Another oddball roamed ‘The Cowshed’ as it was known at my team, Hibernian’s Easter Road Stadium some years ago. The Cowshed was not the place where I was usually to be found at Easter Road, preferring instead the ‘glamour’ of the old North Stand and the Hibees!! stomp, stomp, stomp chant that would echo around the old wooden construction. This day however, I found myself under the sparse covering of The Cowshed and for some reason was continually distracted by the wanderings of an old gadgie around the back of the little stand.

The ‘Cowshed’, Easter Road

Purple-faced – it was either an anger-management, high blood pressure or Tennants Extra Strong lager problem – I know which I’m plumping for – all three of course. A small man with a large bunnet on his napper and a green and white Hibs scarf wrapped generously around his neck four or five times, he appeared to be getting, shall we say, a little more ‘upset’ as the proceedings unfurled when the boys in green and white went a goal down to Glasgow Rangers.

With Hibs losing out in a crucial moment of open play, let’s a say, being second placed at a throw-in or some such other calamity, our friend could take no more…

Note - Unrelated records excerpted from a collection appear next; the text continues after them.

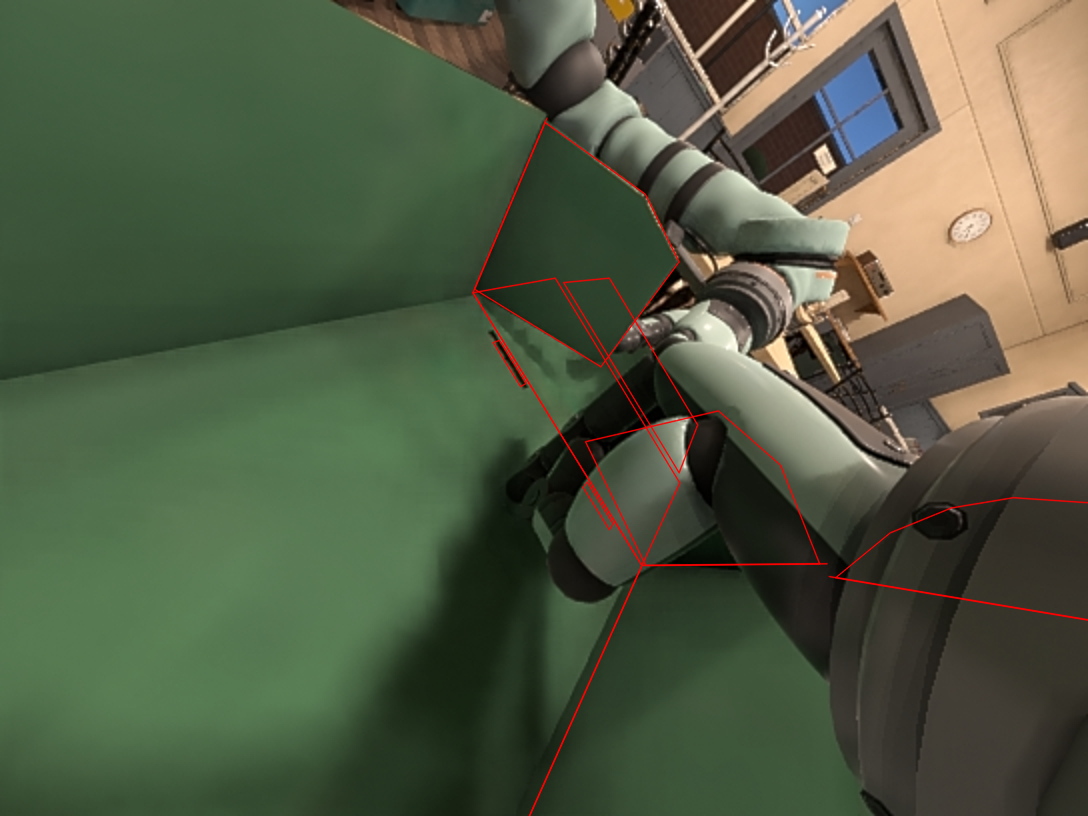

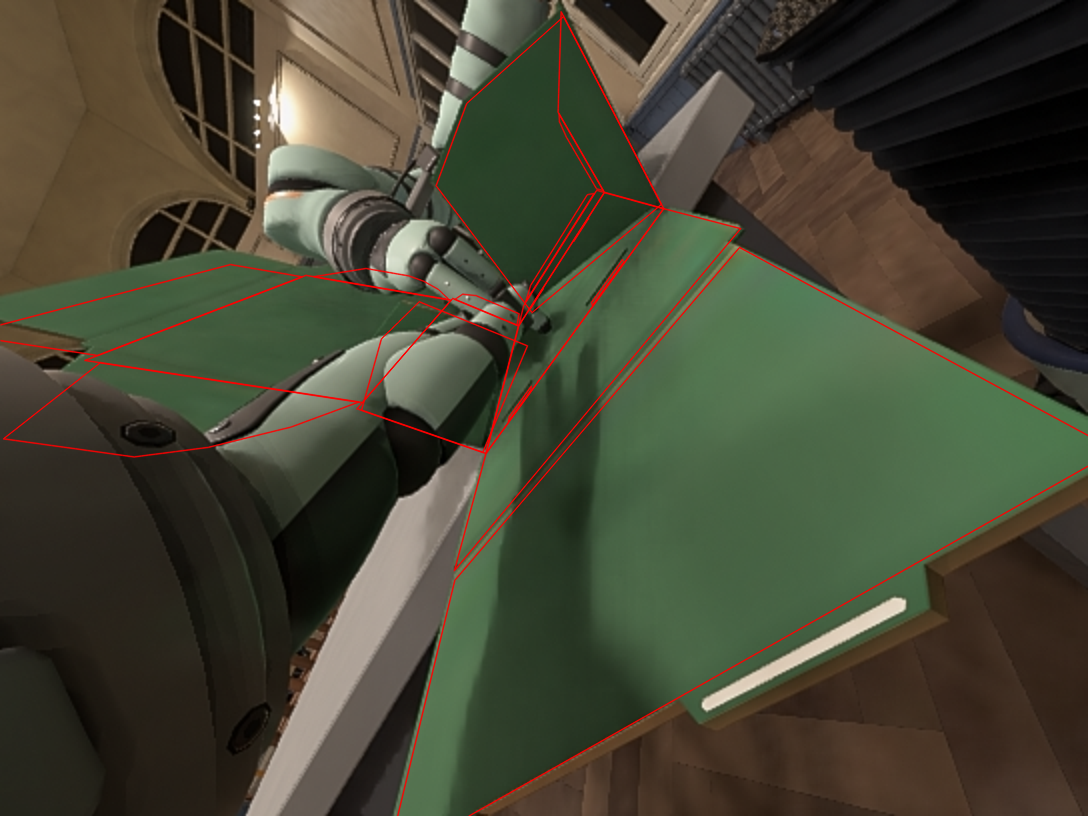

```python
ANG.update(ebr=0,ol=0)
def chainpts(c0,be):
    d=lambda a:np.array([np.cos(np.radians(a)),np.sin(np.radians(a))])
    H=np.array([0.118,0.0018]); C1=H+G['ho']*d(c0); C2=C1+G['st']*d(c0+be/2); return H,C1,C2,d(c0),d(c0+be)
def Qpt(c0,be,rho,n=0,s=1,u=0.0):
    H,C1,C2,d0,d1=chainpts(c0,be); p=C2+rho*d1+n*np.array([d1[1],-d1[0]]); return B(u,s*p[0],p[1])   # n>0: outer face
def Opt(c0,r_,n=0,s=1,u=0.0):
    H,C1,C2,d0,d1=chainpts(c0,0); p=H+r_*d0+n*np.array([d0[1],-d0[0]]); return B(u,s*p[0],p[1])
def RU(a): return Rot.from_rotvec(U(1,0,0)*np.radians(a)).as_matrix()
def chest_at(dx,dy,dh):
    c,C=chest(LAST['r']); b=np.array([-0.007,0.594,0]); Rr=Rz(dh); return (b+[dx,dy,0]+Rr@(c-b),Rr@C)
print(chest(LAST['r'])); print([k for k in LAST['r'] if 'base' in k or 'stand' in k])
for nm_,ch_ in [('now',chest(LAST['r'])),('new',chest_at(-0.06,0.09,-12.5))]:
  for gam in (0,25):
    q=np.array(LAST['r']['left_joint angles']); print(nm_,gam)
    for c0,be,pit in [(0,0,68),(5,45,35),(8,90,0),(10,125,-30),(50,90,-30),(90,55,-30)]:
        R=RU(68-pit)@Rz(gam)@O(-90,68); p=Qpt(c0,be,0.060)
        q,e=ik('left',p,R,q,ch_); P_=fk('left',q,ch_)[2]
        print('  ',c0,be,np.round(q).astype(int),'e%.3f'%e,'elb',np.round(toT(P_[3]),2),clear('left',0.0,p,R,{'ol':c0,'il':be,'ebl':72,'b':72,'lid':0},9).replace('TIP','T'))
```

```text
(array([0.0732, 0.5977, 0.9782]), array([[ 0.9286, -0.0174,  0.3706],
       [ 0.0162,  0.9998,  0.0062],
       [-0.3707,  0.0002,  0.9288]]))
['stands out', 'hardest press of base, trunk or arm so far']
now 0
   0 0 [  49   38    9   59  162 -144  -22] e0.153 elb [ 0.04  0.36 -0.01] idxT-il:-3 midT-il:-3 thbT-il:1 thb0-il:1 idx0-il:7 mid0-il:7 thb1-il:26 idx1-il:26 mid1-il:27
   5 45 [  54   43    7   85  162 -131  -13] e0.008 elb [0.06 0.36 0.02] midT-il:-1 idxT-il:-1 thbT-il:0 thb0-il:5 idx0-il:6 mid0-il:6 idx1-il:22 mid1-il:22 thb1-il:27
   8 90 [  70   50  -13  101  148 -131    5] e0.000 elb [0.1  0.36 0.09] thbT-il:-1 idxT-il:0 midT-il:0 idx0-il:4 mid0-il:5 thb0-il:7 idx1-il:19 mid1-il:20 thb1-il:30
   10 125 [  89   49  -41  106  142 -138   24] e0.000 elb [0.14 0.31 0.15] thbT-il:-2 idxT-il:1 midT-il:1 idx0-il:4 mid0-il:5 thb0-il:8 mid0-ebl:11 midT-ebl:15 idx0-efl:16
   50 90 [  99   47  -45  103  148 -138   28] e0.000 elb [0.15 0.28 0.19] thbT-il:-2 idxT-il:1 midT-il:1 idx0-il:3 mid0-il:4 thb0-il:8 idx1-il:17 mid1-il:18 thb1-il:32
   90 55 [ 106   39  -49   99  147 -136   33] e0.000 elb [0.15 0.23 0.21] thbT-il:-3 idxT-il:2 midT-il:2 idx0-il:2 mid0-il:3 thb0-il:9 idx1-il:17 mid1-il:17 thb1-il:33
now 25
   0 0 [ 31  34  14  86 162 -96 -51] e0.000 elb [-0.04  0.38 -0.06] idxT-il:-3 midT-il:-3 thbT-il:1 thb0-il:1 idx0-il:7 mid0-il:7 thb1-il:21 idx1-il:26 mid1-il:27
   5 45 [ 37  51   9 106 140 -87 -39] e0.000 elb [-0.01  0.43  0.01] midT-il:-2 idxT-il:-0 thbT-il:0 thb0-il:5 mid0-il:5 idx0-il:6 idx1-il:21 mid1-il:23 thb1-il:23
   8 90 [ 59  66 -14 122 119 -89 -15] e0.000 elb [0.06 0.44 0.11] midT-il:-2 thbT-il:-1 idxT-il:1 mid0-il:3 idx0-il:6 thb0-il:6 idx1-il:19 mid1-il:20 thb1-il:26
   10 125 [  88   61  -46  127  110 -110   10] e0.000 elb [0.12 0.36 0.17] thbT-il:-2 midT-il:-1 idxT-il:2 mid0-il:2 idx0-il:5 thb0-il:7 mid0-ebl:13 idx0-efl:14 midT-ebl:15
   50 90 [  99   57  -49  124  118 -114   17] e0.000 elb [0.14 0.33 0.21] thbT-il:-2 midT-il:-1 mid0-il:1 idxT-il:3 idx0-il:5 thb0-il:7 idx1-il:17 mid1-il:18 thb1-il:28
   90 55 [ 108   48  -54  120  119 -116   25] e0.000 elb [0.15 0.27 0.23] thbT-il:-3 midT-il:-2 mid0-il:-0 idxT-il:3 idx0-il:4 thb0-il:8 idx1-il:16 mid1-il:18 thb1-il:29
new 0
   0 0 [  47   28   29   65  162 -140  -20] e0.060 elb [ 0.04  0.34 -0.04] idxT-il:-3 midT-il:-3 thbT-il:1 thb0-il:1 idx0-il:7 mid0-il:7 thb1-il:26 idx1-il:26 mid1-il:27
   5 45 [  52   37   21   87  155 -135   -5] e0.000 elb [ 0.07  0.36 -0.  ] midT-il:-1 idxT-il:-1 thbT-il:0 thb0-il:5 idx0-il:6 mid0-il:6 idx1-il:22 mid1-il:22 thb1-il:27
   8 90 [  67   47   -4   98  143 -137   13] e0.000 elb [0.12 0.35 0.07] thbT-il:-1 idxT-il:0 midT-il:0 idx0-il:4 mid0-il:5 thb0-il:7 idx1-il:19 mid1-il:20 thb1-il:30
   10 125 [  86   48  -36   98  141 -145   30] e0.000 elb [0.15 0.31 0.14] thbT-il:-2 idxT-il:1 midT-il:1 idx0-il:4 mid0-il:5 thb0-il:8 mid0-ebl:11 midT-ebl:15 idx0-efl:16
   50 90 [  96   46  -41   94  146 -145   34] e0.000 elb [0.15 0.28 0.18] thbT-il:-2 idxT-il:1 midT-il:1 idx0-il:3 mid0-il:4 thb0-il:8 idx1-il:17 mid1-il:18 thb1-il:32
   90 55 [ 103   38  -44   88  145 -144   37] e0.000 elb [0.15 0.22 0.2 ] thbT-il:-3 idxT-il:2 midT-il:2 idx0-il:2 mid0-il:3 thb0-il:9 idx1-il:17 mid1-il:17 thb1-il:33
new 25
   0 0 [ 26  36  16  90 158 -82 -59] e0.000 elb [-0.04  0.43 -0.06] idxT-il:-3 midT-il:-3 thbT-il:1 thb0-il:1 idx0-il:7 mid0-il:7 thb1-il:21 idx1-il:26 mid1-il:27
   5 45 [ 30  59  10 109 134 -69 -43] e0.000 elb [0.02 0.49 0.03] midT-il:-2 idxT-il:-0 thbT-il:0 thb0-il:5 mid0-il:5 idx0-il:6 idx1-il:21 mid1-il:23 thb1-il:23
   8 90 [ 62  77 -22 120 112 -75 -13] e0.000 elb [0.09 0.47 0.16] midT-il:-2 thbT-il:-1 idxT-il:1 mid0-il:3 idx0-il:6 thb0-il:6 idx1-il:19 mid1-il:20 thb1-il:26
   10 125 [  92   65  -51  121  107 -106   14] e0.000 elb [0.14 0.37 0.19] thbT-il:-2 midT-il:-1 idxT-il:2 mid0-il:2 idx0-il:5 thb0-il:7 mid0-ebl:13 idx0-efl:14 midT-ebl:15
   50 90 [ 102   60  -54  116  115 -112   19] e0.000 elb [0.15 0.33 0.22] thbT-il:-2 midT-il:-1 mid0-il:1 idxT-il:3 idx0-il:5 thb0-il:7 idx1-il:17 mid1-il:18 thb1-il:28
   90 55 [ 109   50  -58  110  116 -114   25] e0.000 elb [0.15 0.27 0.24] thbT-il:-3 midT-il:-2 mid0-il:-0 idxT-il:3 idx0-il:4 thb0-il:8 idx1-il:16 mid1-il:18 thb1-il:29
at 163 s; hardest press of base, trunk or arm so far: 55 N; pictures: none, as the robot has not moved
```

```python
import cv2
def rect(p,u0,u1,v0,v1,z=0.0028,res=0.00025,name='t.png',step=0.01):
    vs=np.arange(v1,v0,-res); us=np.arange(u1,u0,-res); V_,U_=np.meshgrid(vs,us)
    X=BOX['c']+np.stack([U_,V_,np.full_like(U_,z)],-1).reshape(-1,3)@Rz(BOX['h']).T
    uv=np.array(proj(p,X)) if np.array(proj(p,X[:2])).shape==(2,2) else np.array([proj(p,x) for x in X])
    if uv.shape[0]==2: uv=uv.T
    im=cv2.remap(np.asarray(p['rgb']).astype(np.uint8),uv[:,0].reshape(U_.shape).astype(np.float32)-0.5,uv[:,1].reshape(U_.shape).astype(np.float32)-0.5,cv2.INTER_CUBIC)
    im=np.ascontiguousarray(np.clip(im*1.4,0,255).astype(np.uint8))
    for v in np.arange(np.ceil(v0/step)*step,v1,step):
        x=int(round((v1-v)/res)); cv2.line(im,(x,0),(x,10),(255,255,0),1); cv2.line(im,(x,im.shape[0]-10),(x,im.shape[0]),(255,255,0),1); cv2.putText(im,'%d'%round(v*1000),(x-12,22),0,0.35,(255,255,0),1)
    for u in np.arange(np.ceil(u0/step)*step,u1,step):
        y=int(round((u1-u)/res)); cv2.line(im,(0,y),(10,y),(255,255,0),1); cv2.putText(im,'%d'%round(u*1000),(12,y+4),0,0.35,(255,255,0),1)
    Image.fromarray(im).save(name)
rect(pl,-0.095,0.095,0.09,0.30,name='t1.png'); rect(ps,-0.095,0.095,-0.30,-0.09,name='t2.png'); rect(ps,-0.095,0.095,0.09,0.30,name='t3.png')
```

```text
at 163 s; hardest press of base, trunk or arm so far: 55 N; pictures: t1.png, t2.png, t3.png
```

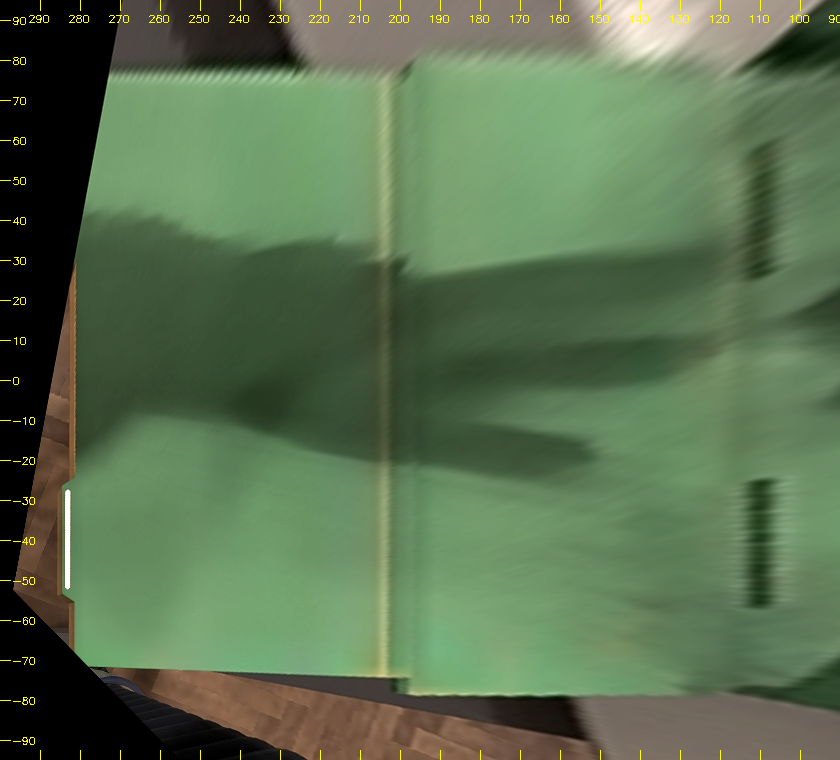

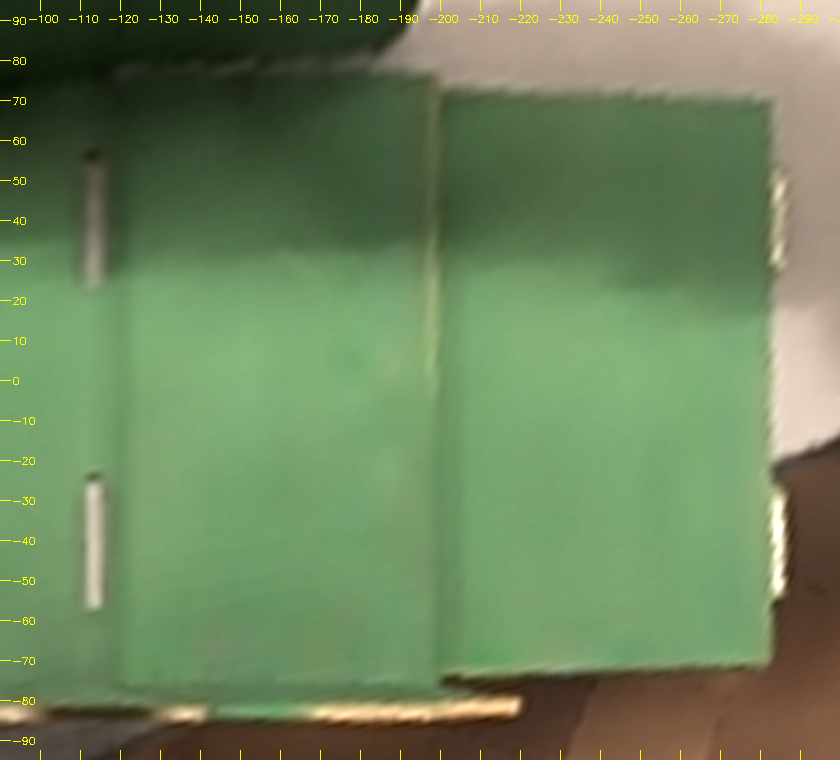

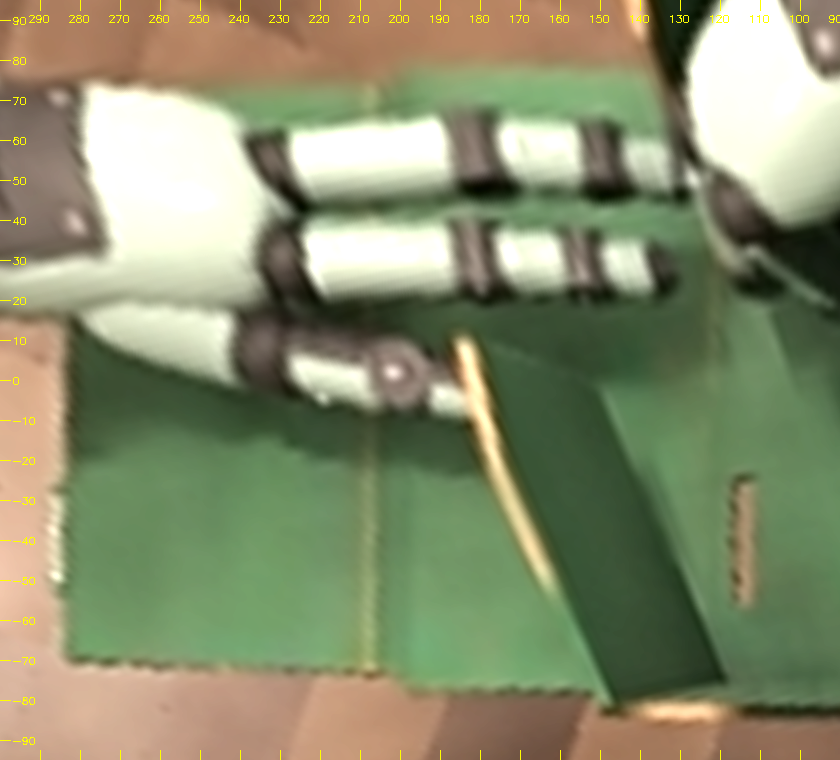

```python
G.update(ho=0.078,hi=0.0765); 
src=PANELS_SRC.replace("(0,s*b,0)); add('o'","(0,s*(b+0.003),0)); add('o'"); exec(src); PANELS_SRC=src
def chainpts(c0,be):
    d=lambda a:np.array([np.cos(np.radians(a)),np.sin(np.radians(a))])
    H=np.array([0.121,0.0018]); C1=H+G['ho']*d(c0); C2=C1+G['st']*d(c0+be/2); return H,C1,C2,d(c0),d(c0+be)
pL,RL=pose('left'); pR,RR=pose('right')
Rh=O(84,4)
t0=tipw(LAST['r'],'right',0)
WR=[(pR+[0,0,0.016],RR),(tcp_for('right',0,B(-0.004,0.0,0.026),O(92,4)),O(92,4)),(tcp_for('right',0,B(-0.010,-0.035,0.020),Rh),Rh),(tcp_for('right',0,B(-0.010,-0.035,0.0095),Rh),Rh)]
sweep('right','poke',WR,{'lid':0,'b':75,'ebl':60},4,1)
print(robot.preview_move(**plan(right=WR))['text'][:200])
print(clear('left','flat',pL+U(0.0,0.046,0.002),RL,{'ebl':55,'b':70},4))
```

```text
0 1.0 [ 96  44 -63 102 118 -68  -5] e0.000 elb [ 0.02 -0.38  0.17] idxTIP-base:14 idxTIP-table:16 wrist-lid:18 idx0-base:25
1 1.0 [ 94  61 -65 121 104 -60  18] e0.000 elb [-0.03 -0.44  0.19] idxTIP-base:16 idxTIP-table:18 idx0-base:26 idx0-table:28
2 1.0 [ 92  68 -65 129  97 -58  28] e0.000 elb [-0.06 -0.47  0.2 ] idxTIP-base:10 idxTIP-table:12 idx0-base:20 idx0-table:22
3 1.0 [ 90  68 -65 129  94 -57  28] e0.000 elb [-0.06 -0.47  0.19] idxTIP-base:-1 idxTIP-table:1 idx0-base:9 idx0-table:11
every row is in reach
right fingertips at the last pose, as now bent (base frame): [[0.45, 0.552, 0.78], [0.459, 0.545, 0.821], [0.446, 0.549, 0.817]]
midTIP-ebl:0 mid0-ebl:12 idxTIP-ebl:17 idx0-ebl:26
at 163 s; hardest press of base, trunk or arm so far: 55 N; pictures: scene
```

HIBS!! YOU’RE A BUNCH OF ****ING CATHOLIC B******S!!!!!!

Staggering really, like he’d just discovered, after going to watch his team four probably aroundfour decades, that the club was actually formed by Irish Catholic immigrants in Edinburgh. Something or some perceived slight perhaps had clearly been lodged at the back of his mind for some years and now was the time to vent it.

There have been so many more of these people on the terraces during my ‘career’ on the hallowed terrace steps – too many to tell, in truth. My concern is that I’m actually one of them…

One thought on “The Strange World of the Football Terrace”

  1. Two possibilities for your Nutter: number one is a Hungarian Nazi called Lazlo, nicknamed Fritz, previously of the Meadows when he was an active Notts fan in the late 60’s/early 70’s, later of Bunting Street in Dunkirk. By the time I met him in 1982 he was about 50, but still a practicing nutter feared throughout Dunkirk. He had a very hard Alsation dog called Rommel. It died, and so he had another Alsation dog, and called it Rommel again. Last sighted in 1984 when I employed him to lift a cast iron bath upstairs for ‘a couple of pints’. It got stuck halfway and he wouldn’t accept defeat and carry it down, so I had to saw off the bannisters.

    Possibility number 2 is a biker and graffiti artist called JMT who looked a bit like the drummer out of Motorhead. He once tried to attack a coachload of Hull fans in the Kop single handed. He lived in Lady Bay in the early 70’s, but disappeared off the radar in about ’78.